What you can do is reframe that trigger, that stress response. Just like Olympic athletes who can reprogram their minds to identity nervousness as excitement and use it to their advantage, you can do the same for stress. Apparently, your mind is like a genie, anything you wish or imagine it can materialize. If you convince your mind that stress isn’t a bad thing but instead there to support you then your physiological response changes.
Imagine my surprise when I discovered research that showed that the fear of stress is the real killer than stress itself. Researchers at the University of Wisconsin-Madison asked almost 29,000 people to rate their level of stress. They found that people who reported having high levels of stress and who believed stress had a large impact on their health had a whopping 43% increased risk of death. While the people who did not view stress as evil but did have a stressful life were among the least likely to die. So if you convince yourself that you are not stressed but primed to take better decisions or face that challenge, the body becomes responsive to happy hormone Oxytocin which is also released during stress along with adrenaline.
This helps transform stress into courage, and no one gets fat or sick due to a lot of courage. So next time you feel stressed tell yourself that you’re not stressed but primed to tack massive transforming action. Remind yourself that your heart is beating so that your body gets more oxygen to do what needs to be done effortlessly. Fill yourself with gratitude knowing that while the world may look like it’s at odds with you, your body is right here to help you and support you in anyway that it can. That last thought always gets me so warm and fuzzy inside that somehow that delicious steaming hot crispy samosa doesn’t look all that appetizing.
This Ted talk by Kelly McGonigal, health psychologist and lecturer at Stanford University is a good talk to help start with the reprograming.

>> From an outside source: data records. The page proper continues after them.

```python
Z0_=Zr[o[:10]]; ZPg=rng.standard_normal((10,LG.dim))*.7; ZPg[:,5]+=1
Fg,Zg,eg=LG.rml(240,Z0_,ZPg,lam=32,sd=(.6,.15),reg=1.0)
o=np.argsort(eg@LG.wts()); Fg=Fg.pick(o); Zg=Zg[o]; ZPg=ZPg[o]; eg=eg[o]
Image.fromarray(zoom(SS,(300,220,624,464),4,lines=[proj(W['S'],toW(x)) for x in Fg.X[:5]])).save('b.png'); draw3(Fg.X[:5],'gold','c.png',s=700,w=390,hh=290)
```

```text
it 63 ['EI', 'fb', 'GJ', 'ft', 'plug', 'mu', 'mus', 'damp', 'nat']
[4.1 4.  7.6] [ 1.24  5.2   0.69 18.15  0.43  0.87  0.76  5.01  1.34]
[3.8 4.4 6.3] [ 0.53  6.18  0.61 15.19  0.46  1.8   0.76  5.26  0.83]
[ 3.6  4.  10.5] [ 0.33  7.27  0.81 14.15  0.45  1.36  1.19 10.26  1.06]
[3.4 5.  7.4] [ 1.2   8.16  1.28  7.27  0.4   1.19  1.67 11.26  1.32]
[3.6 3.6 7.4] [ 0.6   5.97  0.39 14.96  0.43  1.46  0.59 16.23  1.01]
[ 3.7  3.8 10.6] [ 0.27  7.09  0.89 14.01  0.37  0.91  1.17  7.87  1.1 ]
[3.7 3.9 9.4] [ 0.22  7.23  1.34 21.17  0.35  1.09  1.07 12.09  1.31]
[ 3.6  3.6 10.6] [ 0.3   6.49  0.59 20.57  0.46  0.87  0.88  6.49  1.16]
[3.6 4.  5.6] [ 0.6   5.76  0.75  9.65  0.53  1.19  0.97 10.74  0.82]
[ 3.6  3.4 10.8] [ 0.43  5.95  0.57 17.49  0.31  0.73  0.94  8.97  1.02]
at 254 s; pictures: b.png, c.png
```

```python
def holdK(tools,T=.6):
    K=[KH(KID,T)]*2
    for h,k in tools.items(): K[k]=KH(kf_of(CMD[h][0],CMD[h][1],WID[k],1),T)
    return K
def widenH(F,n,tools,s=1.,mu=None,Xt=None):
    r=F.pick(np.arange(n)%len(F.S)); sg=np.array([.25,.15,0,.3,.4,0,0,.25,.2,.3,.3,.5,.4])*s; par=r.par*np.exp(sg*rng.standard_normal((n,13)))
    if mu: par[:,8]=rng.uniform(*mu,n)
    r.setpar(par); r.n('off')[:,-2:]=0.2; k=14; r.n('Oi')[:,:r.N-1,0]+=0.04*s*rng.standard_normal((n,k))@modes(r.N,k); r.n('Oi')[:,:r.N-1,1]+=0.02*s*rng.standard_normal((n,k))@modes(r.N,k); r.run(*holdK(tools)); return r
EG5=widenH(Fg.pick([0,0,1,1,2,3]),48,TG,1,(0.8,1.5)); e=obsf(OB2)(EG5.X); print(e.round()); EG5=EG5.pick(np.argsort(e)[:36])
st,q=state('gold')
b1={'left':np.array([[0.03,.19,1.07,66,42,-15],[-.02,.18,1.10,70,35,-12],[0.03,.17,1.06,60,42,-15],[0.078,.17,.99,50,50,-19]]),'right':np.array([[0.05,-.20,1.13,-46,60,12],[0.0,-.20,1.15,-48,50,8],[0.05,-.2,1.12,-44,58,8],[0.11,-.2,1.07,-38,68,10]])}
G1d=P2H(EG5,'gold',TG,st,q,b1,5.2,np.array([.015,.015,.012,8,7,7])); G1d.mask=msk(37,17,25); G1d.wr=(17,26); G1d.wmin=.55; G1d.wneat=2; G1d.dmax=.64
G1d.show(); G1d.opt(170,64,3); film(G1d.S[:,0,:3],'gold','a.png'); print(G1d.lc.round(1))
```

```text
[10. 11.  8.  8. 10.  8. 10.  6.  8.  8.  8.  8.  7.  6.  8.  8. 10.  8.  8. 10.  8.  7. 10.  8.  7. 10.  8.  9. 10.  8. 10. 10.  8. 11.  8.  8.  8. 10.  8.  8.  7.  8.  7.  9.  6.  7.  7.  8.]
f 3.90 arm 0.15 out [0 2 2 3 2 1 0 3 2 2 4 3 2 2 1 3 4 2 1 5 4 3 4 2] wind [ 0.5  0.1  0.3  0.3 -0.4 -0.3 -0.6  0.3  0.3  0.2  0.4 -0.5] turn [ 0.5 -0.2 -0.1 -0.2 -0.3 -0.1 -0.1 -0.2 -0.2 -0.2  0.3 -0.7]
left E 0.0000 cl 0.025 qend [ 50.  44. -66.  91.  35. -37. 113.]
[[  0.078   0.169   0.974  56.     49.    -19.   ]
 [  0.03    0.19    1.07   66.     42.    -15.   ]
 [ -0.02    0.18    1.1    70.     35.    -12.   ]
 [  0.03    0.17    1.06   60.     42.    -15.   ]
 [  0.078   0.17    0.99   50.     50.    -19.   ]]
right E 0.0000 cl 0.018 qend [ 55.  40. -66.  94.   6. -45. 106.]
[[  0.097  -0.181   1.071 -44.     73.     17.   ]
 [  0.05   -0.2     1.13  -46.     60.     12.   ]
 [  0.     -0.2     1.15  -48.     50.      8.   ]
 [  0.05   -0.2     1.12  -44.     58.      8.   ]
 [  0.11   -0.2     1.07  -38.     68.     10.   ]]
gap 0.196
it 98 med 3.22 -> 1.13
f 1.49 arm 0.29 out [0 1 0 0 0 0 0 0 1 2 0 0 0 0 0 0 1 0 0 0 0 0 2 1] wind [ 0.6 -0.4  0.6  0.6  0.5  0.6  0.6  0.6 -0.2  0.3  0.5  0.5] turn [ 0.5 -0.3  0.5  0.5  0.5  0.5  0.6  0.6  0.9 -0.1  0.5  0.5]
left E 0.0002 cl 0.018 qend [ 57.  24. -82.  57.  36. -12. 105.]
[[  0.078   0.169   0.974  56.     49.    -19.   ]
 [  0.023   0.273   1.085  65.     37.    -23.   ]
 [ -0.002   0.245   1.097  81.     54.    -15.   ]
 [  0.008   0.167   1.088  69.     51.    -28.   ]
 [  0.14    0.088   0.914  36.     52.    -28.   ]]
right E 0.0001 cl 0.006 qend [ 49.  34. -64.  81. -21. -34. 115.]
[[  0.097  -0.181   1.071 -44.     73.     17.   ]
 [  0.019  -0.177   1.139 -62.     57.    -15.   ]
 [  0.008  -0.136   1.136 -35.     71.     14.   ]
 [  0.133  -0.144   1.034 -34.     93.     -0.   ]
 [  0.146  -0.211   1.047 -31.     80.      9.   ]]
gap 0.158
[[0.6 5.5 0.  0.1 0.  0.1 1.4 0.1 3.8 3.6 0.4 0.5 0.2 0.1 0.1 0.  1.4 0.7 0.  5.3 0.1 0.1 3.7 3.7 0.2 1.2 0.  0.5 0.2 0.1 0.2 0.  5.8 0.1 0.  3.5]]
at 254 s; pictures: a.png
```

She goes further to say that oxytocin helps us bond socially, makes us reach out to those who might be in the same situation as us, brings out our humanity. Just viewing stress differently makes our blood vessels stay normal and prevents constriction. Essentially the difference between suffering from cardiovascular diseases due to prolonged stress and staying courageous is thinking differently.
So if you want to lose weight fast, then think differently, call food your friend. Check your negative self-talk when it comes to food, do you complain that you always put on weight? Are you that big-boned chubby thing? Are you someone who just can’t resist food? Is exercise hard and boring? What you believe will be, if you keep moaning that you can’t lose weight then you most certainly will not.
Start with positive affirmations, I love healthy food, I love being fit, I am drawn to things that are good for me. Take on the identity of that fit and the ideal person you have in mind. Psychologists say that you eventually sink to the level of your identity. You may go on that crushing keto diet and lose that weight only to put it back on if your identity is that of someone who is fat. Redefine who you are. You need to start seeing yourself differently before reality catches up with you.
If just believing that stress is bad for you can kill you 43 times faster then how much more damage is caused by your belief about fat, weight, and all your negative self-talk put together. Harvard psychologist Ellen Langer and Alia J. Crum, a student, were apparently able to lower the blood pressure, weight and improve their body-fat and “waist to hip” ratios of 44 hotel maid’s by just casually remarking to them that given the work they did in the hotel they must be really fit. Read more.
Want to lose weight fast? Talk yourself fit and healthy. You are what you think you are, redefine your identity.